Entro no restaurante, sento-me, consulto o cardápio. E então reparo que alguns dos presentes, nas mesas em volta, não comem. Fotografam. O prato está pronto e eles, antes de usarem os talheres, tiram fotos da refeição com os celulares –de todos os ângulos, como se tivessem uma Gisele Bündchen na frente.
Por momentos, penso que o problema é médico: pessoas com primeiros sintomas de demência que gostam de registrar o que comeram ao almoço para não repetirem ao jantar.
Depois sou informado que não: é moda fotografar os pratos e enviá-los para as "redes sociais". Se os "amigos" sabem onde estamos e o que fazemos 24 horas por dia, é inevitável saberem também o que comemos. Desconfio até que existem competições gastronômicas em que os pratos são usados como exibição de classe. Se as férias em família já servem para isso –esqui na Suíça, praia em Bali– por que não o almoço ou o jantar?
Mas o pasmo não termina com os fotógrafos. Continua com os enólogos amadores que tomaram conta do espaço público. Entendo pouco de vinhos. Fiz umas provas aqui e ali –mas, honestamente, o meu principal talento é saber se o vinho está estragado ou não.
Ninguém se fica por papéis tão modestos. No mesmo restaurante, os clientes giram os copos, cheiram, conferem a cor. Depois provam, fecham os olhos e invariavelmente convidam o empregado a servir. Quando foi que o mundo distribuiu diplomas de enologia pelo pessoal? E por que motivo eu não fui convidado?
Um colega meu é exímio nessas cenas. Saímos para almoçar, ele escolhe o vinho e, quando o empregado verte as primeiras gotas, inicia um ritual que dura minutos. Sempre com uma concentração digna de um monge tibetano. E, antes do inevitável "pode servir", gera-se um "suspense" de filme policial, como se a salvação do planeta dependesse da qualidade do líquido.
Várias vezes bebi vinhos medonhos, escolhidos por ele em estado de êxtase. "Está boa essa bosta?", deveria ser a pergunta. Não é. "A colheita desse Malbec é muito apurada, não?" Digo que sim e depois penso em vinganças mil.
Uma dessas vinganças foi preparada dias atrás. Convidei uns amigos para jantar. O meu camarada enólogo incluso. E eu, antes dos convidados chegarem, fui ao supermercado do bairro comprar o vinho mais barato em exibição.
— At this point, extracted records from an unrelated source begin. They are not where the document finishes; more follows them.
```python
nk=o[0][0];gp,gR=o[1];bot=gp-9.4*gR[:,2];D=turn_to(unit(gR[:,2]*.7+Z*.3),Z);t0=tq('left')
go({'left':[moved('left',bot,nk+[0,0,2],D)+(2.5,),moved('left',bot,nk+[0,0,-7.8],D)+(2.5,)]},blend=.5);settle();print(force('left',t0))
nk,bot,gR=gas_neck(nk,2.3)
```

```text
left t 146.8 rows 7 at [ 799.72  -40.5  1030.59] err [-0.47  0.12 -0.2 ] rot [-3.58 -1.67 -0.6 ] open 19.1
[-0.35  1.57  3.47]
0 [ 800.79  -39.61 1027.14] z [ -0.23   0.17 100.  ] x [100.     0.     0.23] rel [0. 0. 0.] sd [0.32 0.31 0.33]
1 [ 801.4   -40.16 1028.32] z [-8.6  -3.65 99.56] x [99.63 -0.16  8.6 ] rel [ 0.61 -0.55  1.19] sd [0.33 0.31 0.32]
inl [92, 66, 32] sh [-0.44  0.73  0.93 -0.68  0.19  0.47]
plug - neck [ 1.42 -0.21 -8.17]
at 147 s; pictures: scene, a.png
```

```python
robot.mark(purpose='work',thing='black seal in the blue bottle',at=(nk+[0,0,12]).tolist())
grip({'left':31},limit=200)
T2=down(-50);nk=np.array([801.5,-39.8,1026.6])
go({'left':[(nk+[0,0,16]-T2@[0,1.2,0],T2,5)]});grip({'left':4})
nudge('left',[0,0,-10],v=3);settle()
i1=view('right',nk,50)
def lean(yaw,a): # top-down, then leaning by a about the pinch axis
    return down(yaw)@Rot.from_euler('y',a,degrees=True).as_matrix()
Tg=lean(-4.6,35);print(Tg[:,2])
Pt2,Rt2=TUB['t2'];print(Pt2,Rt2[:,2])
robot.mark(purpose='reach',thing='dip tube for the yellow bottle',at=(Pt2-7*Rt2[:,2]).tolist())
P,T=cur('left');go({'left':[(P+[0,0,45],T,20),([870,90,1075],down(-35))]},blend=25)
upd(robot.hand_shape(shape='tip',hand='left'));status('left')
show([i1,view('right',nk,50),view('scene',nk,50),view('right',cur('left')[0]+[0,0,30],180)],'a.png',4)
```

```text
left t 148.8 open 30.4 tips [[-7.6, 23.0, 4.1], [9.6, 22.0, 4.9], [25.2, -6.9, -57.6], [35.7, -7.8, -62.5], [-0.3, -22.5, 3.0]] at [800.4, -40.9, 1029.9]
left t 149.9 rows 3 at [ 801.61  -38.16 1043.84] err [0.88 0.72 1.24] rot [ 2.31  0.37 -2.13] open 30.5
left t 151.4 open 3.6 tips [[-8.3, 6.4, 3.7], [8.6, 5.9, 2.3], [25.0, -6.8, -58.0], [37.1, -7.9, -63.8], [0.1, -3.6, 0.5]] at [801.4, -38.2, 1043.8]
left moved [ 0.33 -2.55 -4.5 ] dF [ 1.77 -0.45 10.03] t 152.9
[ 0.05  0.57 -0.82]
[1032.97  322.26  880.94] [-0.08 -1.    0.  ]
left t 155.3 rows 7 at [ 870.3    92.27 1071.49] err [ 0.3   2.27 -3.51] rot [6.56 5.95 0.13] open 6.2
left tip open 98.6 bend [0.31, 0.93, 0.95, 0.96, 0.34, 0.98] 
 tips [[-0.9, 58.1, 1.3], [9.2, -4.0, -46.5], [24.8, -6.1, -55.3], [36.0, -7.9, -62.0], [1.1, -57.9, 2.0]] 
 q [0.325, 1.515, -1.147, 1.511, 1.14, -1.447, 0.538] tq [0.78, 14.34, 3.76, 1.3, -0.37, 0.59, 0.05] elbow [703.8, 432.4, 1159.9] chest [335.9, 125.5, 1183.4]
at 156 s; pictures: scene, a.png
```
Por menos de € 4, trouxe três garrafas de um tinto alentejano cujo nome omito por razões judiciais.
Quando cheguei a casa, abri as garrafas e verti tudo em jarro de cristal. Os convidados chegaram. Primeiras conversas, primeiros coquetéis. E quando o jantar soou, eu anunciei aos presentes que tinha ganho de presente de aniversário três garrafas de Château Lafite que gostaria de partilhar com os comensais.
Ouviram-se aplausos. O jarro veio para a mesa e, quando enchi os copos, um deles murmurou sem demoras: "Esse odor é inconfundível". Fizeram-se brindes. E quando o líquido escorreu pela goelas, o meu colega enólogo olhou para mim, rosto sério, e eu temi que a pegadinha tinha chegado ao termo.
Ilusão. Ele sorriu, grato, e depois arrumou o assunto com uma frase solene: "É o melhor Bordeaux que bebi neste ano".
Todos concordaram. Um deles, mais humilde, ainda disse: "João, você não deveria desperdiçar vinho desse com a gente". Fiz cara de desagrado e concluí: "Se não partilhamos o melhor que temos com os amigos, partilhamos com quem?".
Ora, com quem: com as redes sociais. No fim do jantar, quando havia uma alegria leve sobre a mesa, propus um brinde de despedida –e uma foto do vinho para partilhar no Facebook.
Fez-se o brinde e eu fui buscar uma garrafa do meu alentejano vira-lata. Ninguém tirou fotos para mostrar. Só o especialista enólogo, razoavelmente sóbrio, murmurou um "filho da puta" que despertou gargalhadas gerais.
Eu, com cara séria, tranquilizei as manadas: "Calma, pessoal. Mas vocês acham que eu faria uma sacanagem dessas?". E depois plantei na mesma mesa uma garrafa vazia de Château Lafite, que o empregado de um restaurante que frequento em Lisboa me emprestou só para impressionar os incréus.
Os ânimos acalmaram-se. E as fotos vieram logo a seguir.